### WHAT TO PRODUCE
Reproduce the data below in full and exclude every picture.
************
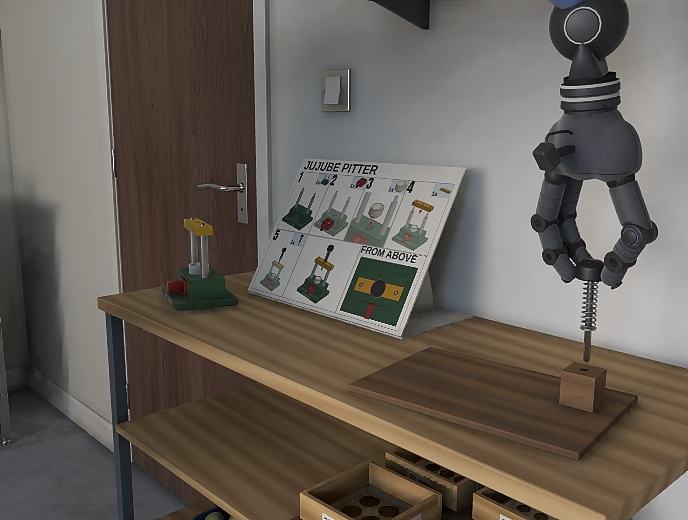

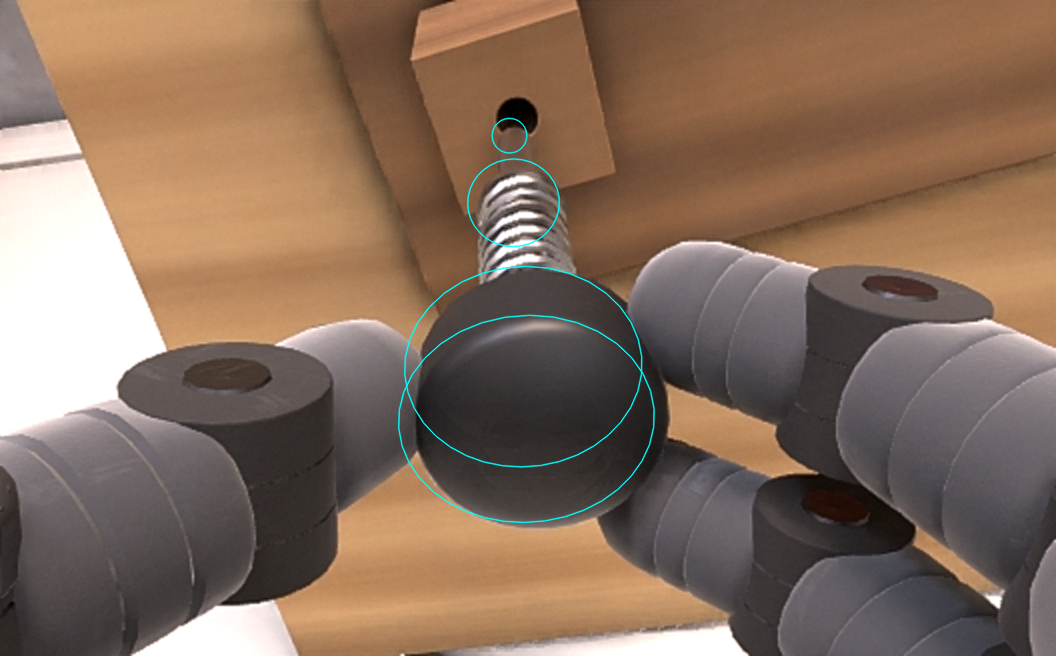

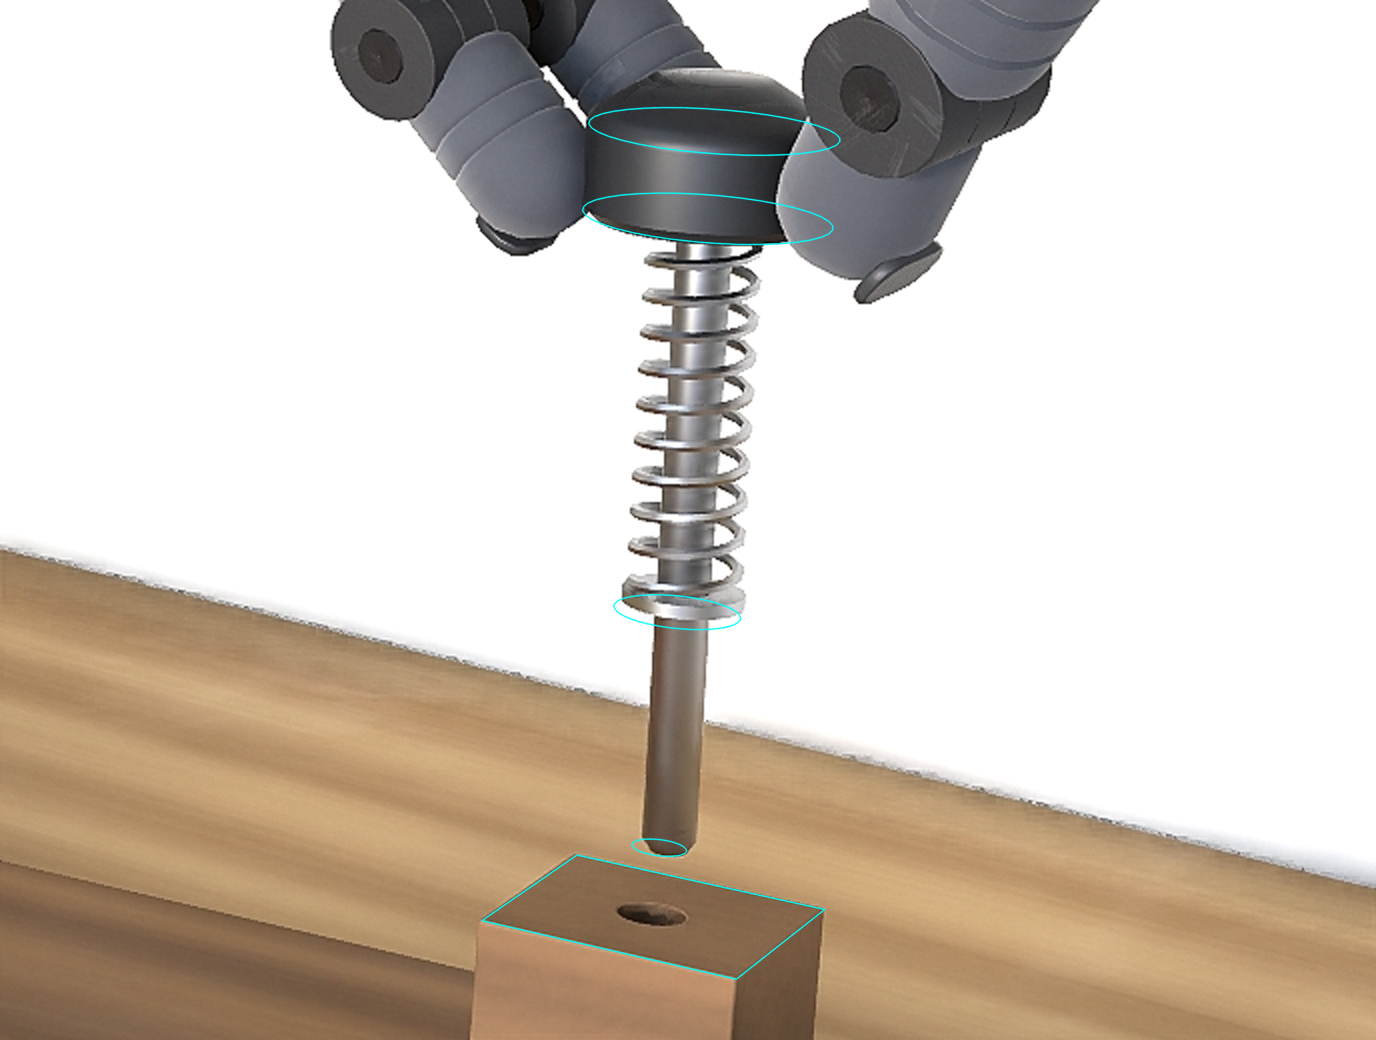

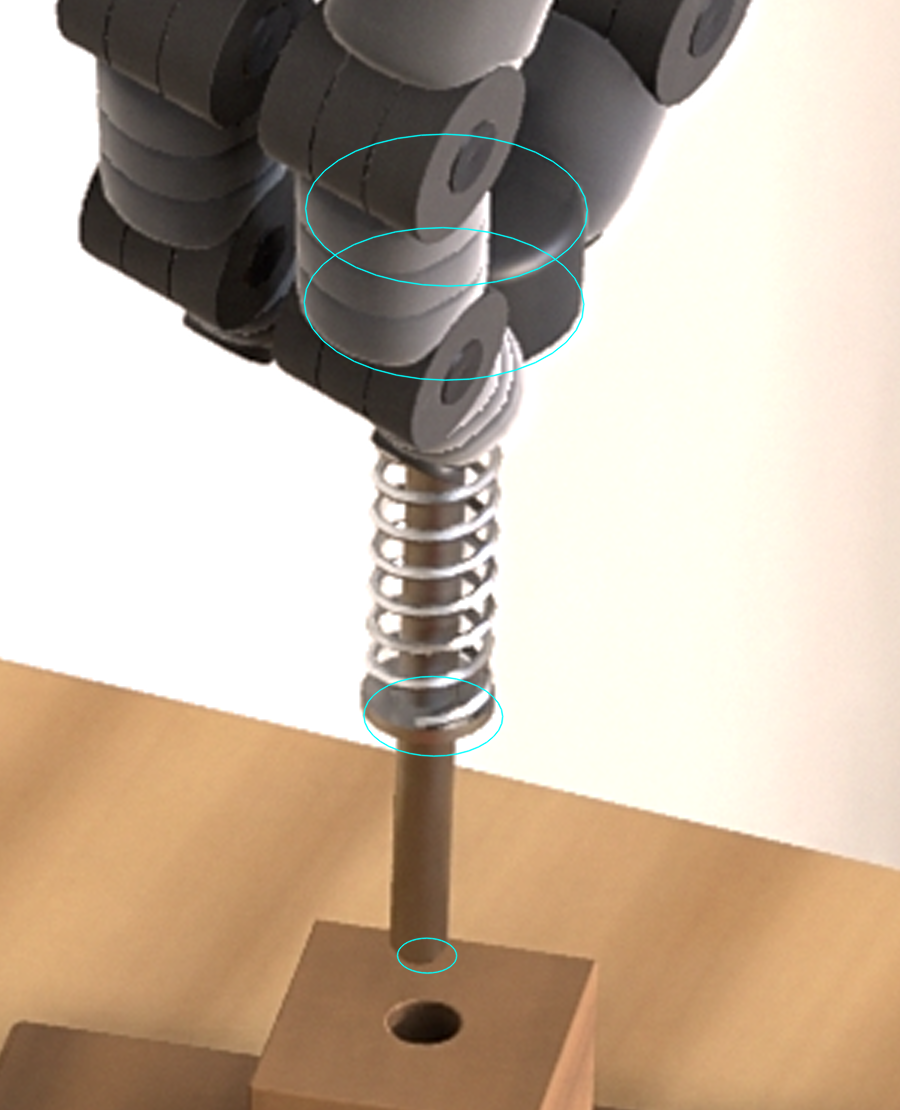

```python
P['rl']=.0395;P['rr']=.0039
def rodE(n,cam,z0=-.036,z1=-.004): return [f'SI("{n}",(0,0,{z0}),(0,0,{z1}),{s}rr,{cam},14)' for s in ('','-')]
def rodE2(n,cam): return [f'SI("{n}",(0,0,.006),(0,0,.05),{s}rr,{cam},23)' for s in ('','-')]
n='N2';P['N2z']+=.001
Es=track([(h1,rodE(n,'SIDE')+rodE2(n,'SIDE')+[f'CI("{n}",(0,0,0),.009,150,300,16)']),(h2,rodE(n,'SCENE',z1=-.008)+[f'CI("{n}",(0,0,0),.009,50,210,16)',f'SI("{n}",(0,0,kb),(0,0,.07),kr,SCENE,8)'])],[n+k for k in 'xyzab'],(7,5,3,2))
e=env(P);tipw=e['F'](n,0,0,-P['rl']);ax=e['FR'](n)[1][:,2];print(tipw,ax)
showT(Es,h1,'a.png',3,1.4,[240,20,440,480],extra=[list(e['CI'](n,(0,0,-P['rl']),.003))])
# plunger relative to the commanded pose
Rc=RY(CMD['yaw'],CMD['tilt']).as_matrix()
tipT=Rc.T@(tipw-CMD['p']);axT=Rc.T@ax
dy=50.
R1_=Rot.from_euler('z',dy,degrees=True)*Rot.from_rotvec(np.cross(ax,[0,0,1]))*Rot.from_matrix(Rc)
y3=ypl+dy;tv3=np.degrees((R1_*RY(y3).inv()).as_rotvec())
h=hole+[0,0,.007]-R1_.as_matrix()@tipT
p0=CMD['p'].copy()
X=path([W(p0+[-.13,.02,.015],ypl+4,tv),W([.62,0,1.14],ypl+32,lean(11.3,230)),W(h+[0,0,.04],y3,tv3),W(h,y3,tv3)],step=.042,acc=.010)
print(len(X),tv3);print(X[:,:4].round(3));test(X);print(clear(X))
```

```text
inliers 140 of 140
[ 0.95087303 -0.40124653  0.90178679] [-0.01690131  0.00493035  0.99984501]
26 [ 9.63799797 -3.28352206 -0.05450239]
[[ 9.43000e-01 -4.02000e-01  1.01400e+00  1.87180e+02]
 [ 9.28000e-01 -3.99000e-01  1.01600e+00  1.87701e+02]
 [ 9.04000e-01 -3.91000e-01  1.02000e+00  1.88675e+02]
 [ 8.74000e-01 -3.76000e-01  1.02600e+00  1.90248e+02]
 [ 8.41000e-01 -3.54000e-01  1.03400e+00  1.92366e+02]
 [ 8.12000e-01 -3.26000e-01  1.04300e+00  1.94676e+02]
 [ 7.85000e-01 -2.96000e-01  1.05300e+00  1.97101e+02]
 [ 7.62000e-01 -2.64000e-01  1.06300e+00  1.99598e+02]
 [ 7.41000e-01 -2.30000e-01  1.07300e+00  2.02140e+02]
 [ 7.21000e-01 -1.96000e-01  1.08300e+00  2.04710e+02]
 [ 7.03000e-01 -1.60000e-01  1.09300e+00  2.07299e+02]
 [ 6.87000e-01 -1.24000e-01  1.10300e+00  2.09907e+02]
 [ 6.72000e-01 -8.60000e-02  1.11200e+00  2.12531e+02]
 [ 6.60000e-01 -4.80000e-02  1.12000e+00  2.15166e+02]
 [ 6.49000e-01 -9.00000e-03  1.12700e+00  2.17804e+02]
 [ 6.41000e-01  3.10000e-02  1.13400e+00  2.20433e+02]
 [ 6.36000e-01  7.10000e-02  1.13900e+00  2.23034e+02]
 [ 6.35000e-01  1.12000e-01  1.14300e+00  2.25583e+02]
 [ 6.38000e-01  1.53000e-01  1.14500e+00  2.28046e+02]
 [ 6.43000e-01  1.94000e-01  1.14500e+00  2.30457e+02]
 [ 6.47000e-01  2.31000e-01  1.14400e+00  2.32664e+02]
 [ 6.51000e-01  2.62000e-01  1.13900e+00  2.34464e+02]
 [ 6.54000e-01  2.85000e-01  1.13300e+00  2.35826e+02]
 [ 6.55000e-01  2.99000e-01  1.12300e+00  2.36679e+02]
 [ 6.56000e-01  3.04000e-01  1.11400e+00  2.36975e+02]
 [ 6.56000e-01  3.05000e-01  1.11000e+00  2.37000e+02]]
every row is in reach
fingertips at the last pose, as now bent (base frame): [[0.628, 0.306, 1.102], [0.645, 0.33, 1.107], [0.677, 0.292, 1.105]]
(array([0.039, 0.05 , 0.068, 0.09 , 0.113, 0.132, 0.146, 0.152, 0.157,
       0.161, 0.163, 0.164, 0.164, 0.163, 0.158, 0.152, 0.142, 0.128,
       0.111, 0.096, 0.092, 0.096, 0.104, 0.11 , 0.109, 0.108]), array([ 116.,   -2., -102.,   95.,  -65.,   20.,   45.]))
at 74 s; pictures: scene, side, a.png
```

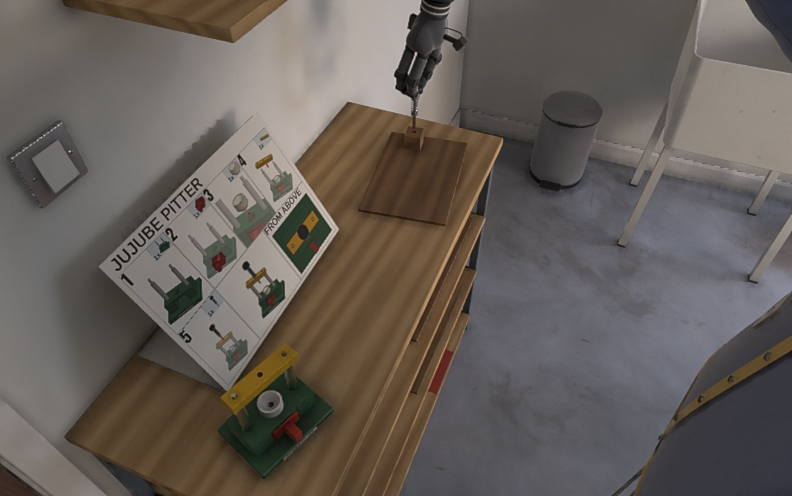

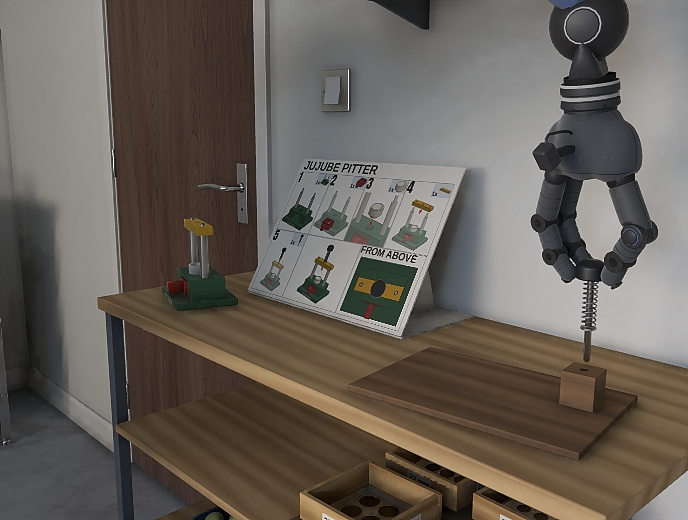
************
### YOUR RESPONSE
```python
P['rl']=.0395;P['rr']=.0039
def rodE(n,cam,z0=-.036,z1=-.004): return [f'SI("{n}",(0,0,{z0}),(0,0,{z1}),{s}rr,{cam},14)' for s in ('','-')]
def rodE2(n,cam): return [f'SI("{n}",(0,0,.006),(0,0,.05),{s}rr,{cam},23)' for s in ('','-')]
n='N2';P['N2z']+=.001
Es=track([(h1,rodE(n,'SIDE')+rodE2(n,'SIDE')+[f'CI("{n}",(0,0,0),.009,150,300,16)']),(h2,rodE(n,'SCENE',z1=-.008)+[f'CI("{n}",(0,0,0),.009,50,210,16)',f'SI("{n}",(0,0,kb),(0,0,.07),kr,SCENE,8)'])],[n+k for k in 'xyzab'],(7,5,3,2))
e=env(P);tipw=e['F'](n,0,0,-P['rl']);ax=e['FR'](n)[1][:,2];print(tipw,ax)
showT(Es,h1,'a.png',3,1.4,[240,20,440,480],extra=[list(e['CI'](n,(0,0,-P['rl']),.003))])
# plunger relative to the commanded pose
Rc=RY(CMD['yaw'],CMD['tilt']).as_matrix()
tipT=Rc.T@(tipw-CMD['p']);axT=Rc.T@ax
dy=50.
R1_=Rot.from_euler('z',dy,degrees=True)*Rot.from_rotvec(np.cross(ax,[0,0,1]))*Rot.from_matrix(Rc)
y3=ypl+dy;tv3=np.degrees((R1_*RY(y3).inv()).as_rotvec())
h=hole+[0,0,.007]-R1_.as_matrix()@tipT
p0=CMD['p'].copy()
X=path([W(p0+[-.13,.02,.015],ypl+4,tv),W([.62,0,1.14],ypl+32,lean(11.3,230)),W(h+[0,0,.04],y3,tv3),W(h,y3,tv3)],step=.042,acc=.010)
print(len(X),tv3);print(X[:,:4].round(3));test(X);print(clear(X))
```

```text
inliers 140 of 140
[ 0.95087303 -0.40124653  0.90178679] [-0.01690131  0.00493035  0.99984501]
26 [ 9.63799797 -3.28352206 -0.05450239]
[[ 9.43000e-01 -4.02000e-01  1.01400e+00  1.87180e+02]
 [ 9.28000e-01 -3.99000e-01  1.01600e+00  1.87701e+02]
 [ 9.04000e-01 -3.91000e-01  1.02000e+00  1.88675e+02]
 [ 8.74000e-01 -3.76000e-01  1.02600e+00  1.90248e+02]
 [ 8.41000e-01 -3.54000e-01  1.03400e+00  1.92366e+02]
 [ 8.12000e-01 -3.26000e-01  1.04300e+00  1.94676e+02]
 [ 7.85000e-01 -2.96000e-01  1.05300e+00  1.97101e+02]
 [ 7.62000e-01 -2.64000e-01  1.06300e+00  1.99598e+02]
 [ 7.41000e-01 -2.30000e-01  1.07300e+00  2.02140e+02]
 [ 7.21000e-01 -1.96000e-01  1.08300e+00  2.04710e+02]
 [ 7.03000e-01 -1.60000e-01  1.09300e+00  2.07299e+02]
 [ 6.87000e-01 -1.24000e-01  1.10300e+00  2.09907e+02]
 [ 6.72000e-01 -8.60000e-02  1.11200e+00  2.12531e+02]
 [ 6.60000e-01 -4.80000e-02  1.12000e+00  2.15166e+02]
 [ 6.49000e-01 -9.00000e-03  1.12700e+00  2.17804e+02]
 [ 6.41000e-01  3.10000e-02  1.13400e+00  2.20433e+02]
 [ 6.36000e-01  7.10000e-02  1.13900e+00  2.23034e+02]
 [ 6.35000e-01  1.12000e-01  1.14300e+00  2.25583e+02]
 [ 6.38000e-01  1.53000e-01  1.14500e+00  2.28046e+02]
 [ 6.43000e-01  1.94000e-01  1.14500e+00  2.30457e+02]
 [ 6.47000e-01  2.31000e-01  1.14400e+00  2.32664e+02]
 [ 6.51000e-01  2.62000e-01  1.13900e+00  2.34464e+02]
 [ 6.54000e-01  2.85000e-01  1.13300e+00  2.35826e+02]
 [ 6.55000e-01  2.99000e-01  1.12300e+00  2.36679e+02]
 [ 6.56000e-01  3.04000e-01  1.11400e+00  2.36975e+02]
 [ 6.56000e-01  3.05000e-01  1.11000e+00  2.37000e+02]]
every row is in reach
fingertips at the last pose, as now bent (base frame): [[0.628, 0.306, 1.102], [0.645, 0.33, 1.107], [0.677, 0.292, 1.105]]
(array([0.039, 0.05 , 0.068, 0.09 , 0.113, 0.132, 0.146, 0.152, 0.157,
       0.161, 0.163, 0.164, 0.164, 0.163, 0.158, 0.152, 0.142, 0.128,
       0.111, 0.096, 0.092, 0.096, 0.104, 0.11 , 0.109, 0.108]), array([ 116.,   -2., -102.,   95.,  -65.,   20.,   45.]))
at 74 s; pictures: scene, side, a.png
```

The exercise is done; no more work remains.